My user-config.jam is
using python : 2.7 ;
I had a similar problem on ubuntu 12.04 where I installed all the boost libraries as a package. I found the solution here:
http://jayrambhia.wordpress.com/2012/06/25/configuring-boostpython-and-hello-boost/
It turns out that you do not need to use bjam at all. A makefile suffices. I will repeat the the solution from the above link here:
1.) Install the libboost-python package
2.) Create a hello world source file called 'hello_ext.c':
char const* greet()
{
return "hello, world";
}
#include<boost/python.hpp>
BOOST_PYTHON_MODULE(hello_ext)
{
using namespace boost::python;
def("greet",greet);
}
3.) Create a makefile:
PYTHON_VERSION = 2.7
PYTHON_INCLUDE = /usr/include/python$(PYTHON_VERSION)
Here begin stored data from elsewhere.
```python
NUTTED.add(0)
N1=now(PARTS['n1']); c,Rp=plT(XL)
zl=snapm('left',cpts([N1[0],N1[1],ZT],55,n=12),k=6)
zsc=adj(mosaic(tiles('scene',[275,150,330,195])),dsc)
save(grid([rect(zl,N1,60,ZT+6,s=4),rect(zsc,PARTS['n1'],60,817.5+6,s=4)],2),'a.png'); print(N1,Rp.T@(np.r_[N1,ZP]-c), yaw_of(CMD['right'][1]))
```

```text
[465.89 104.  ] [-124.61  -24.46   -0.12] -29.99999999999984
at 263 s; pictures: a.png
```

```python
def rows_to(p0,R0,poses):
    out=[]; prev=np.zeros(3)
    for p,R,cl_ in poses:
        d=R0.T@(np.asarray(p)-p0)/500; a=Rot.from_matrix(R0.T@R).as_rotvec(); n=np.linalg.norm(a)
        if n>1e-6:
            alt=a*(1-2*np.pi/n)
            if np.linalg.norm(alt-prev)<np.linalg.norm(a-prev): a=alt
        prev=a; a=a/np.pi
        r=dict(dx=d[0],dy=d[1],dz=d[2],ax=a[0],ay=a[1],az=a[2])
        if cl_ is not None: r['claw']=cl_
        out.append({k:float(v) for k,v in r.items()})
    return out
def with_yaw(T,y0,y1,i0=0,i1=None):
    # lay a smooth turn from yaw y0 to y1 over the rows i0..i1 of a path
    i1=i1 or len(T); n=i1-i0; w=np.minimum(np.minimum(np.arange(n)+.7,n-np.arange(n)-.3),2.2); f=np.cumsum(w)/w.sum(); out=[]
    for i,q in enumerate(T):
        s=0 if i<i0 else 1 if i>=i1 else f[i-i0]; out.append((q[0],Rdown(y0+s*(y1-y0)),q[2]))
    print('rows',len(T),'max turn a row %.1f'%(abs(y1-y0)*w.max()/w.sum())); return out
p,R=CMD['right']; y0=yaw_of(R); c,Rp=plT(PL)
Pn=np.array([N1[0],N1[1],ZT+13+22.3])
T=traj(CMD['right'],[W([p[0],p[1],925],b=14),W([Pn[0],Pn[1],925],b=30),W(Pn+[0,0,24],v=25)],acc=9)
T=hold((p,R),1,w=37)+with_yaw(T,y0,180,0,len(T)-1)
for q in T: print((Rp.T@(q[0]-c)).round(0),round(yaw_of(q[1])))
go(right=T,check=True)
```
# location of the Boost Python include files and library
BOOST_INC = /usr/include
BOOST_LIB = /usr/lib
# compile mesh classes
TARGET = hello_ext
$(TARGET).so: $(TARGET).o
g++ -shared -Wl,--export-dynamic $(TARGET).o -L$(BOOST_LIB) -lboost_python -L/usr /lib/python$(PYTHON_VERSION)/config -lpython$(PYTHON_VERSION) -o $(TARGET).so
$(TARGET).o: $(TARGET).c
g++ -I$(PYTHON_INCLUDE) -I$(BOOST_INC) -fPIC -c $(TARGET).c
4.) make
make
5.) Ready to use. In python:
import hello_ext
print hello_ext.greet()
Still not sure it that's the proper way, seems little hackish, but following helped:
In Jamroot file replaced
project
: requirements <library>libboost_python ;
with
project
: requirements <library>/usr/lib/libboost_python.so ;
You could have a site-config file with something like the following ;
using boost : 1.48 : <include>/usr/include/boost-1_48 <library>/usr/lib ;
(you need the < library > bit, not sure why)
then you can do stuff like.
project foo
: <library>/boost//python
Makes things easier in the long run, as you inevitably will have to change boost version at some point.